Hogere verwachtingen
En toch, zegt Susanne Unck, kan technologie veel betekenen in het onderwijs. “Makkelijker samenwerken in bestanden in plaats van erover te vergaderen. Snel contact met ouders. Minder administreren. Met de oplossingen van nu blijft het tekort bestaan: minder uren, onbevoegden, een methode die alles voorkauwt. Maar niemand wil leraar worden om alleen uit te voeren wat in een boekje staat.”
Unck verliet het primair onderwijs precies om die reden: niet uitdagend genoeg. Ze is nu programmamanager bij het groeifondsproject Impuls Open Leermateriaal.

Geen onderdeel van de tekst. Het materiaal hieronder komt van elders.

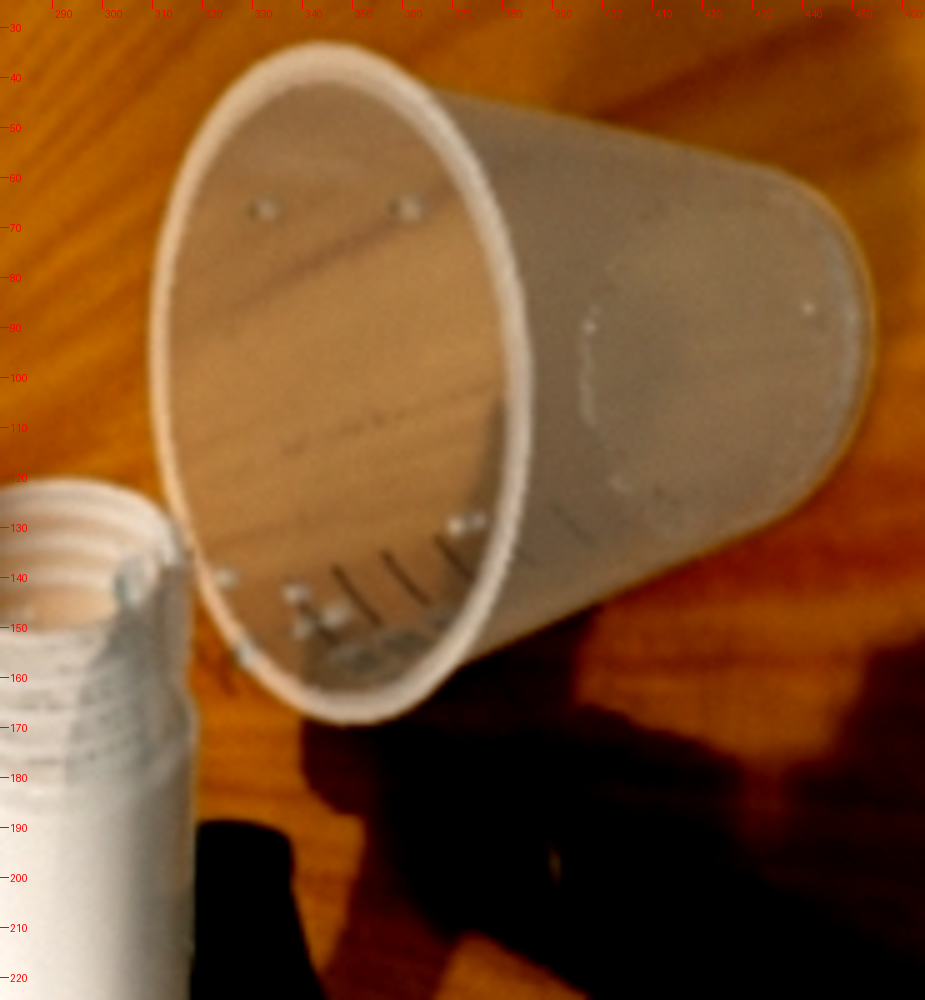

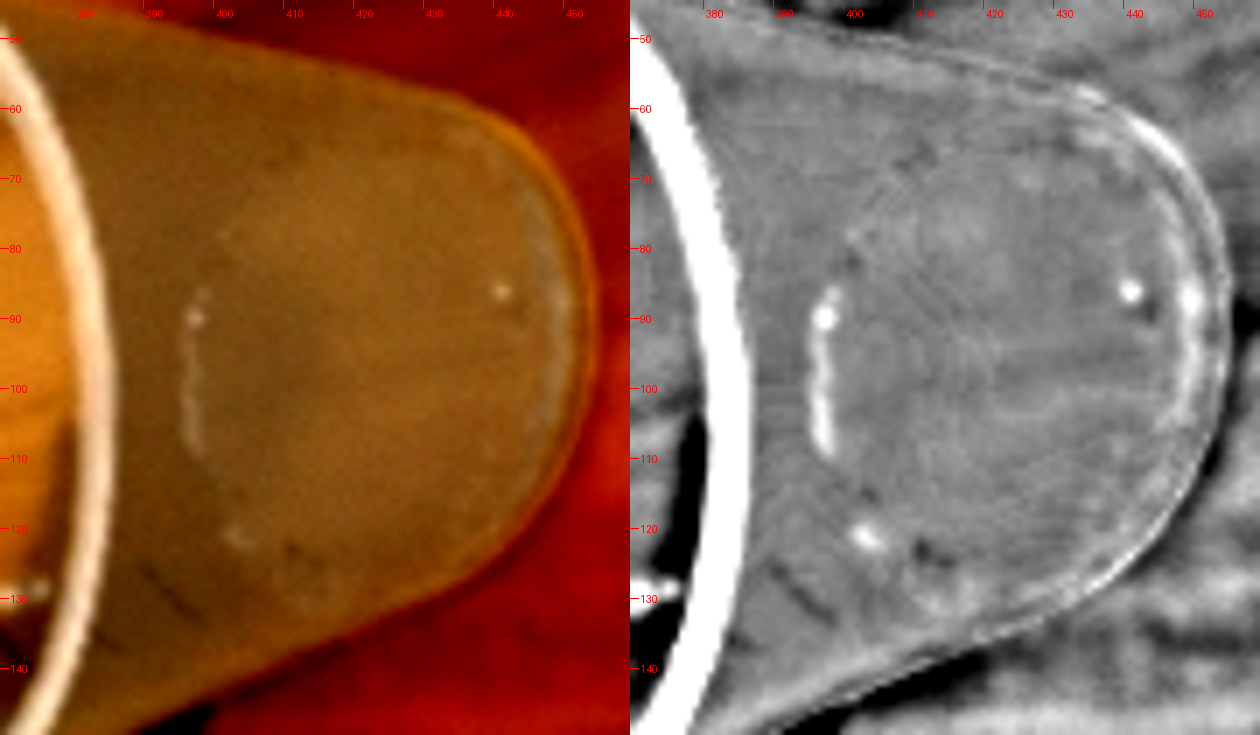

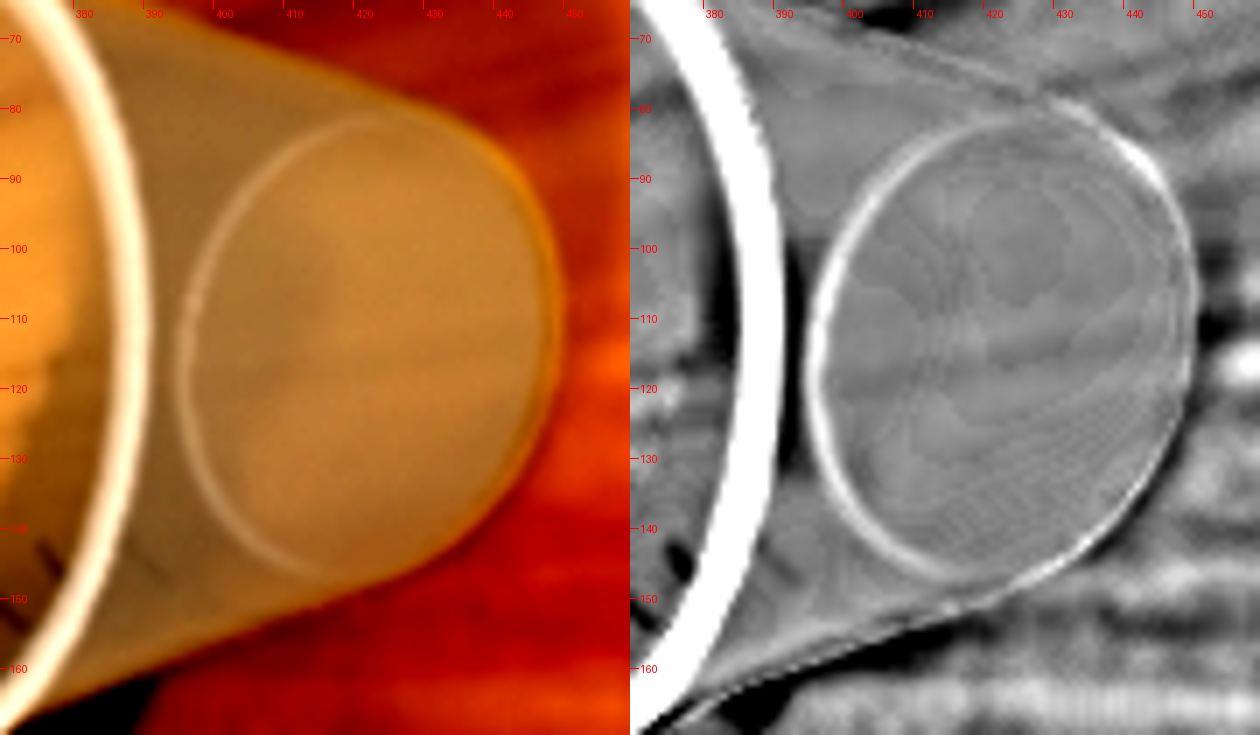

Dat programma helpt leraren kwalitatief goed open leermateriaal te ontwikkelen en te gebruiken, gedeeld via Wikiwijs. Leraren met een eigen visie op hun vak en de kwaliteit van materialen vinden er extra aanbod dat ze kunnen aanpassen. “Dat kost zeker tijd, maar als je school kwaliteit belangrijk vindt dan zetten mensen zich graag in. Maak het vak aantrekkelijker door hoge verwachtingen te hebben, niet alleen van de leerlingen maar ook van de leraren.”
Technologie biedt geen snelle en makkelijke oplossingen, maar wel kansen als de school bewuste keuzes maakt vanuit een visie
Een gouden ei voor de oplossing van het lerarentekort is er niet, benadrukt Unck, maar het zou zonde zijn om alles weg te gooien wat het onderwijs in coronatijd heeft ontwikkeld en geleerd. “Technologie biedt geen snelle en makkelijke oplossingen, maar wel kansen als de school bewuste keuzes maakt vanuit een visie.” Ze noemt het project Digiteach, dat AI-lesinstructies taal en rekenen biedt: inzetbaar in alle gevallen waar een assistent of ondersteuner een klas opvangt.
“Als we geen digitale middelen hadden”, overweegt directeur Ron de Bruijn van basisschool De Venen in Reeuwijk, “dan was het tekort net zo groot. Wij gebruiken Snappet, daar hebben we veel aan gehad toen de kinderen tijdens corona thuis moesten leren. Ik heb nog nooit een groep naar huis hoeven sturen, maar het zou dan kinderen aan de gang kunnen houden.”
Ict kan geen vervanger zijn voor de gidsfunctie van de leerkracht die de werkelijkheid duidt
En structureel menskracht vervangen? De Bruijn: “Een leraar plus technologie twee klassen laten doen, daar geloof ik niet in. De leraar in beeld op het digibord terwijl een assistent orde houdt, dat werkt evenmin. Onderwijs is een relatiegestuurd vak. Ict kan geen vervanger zijn voor de gidsfunctie van de leerkracht die de werkelijkheid duidt. Applicaties verrijken het onderwijs, maar niet als vervanging. En hoewel Snappet corrigeert en daarmee tijd bespaart, moet je al die data wel analyseren om te weten hoe de kinderen het doen. Ik gaf zelf tot 1998 les met schriftjes en een krijtbord. Een leerkracht nu is net zoveel tijd kwijt als in de periode voordat ik directeur werd.”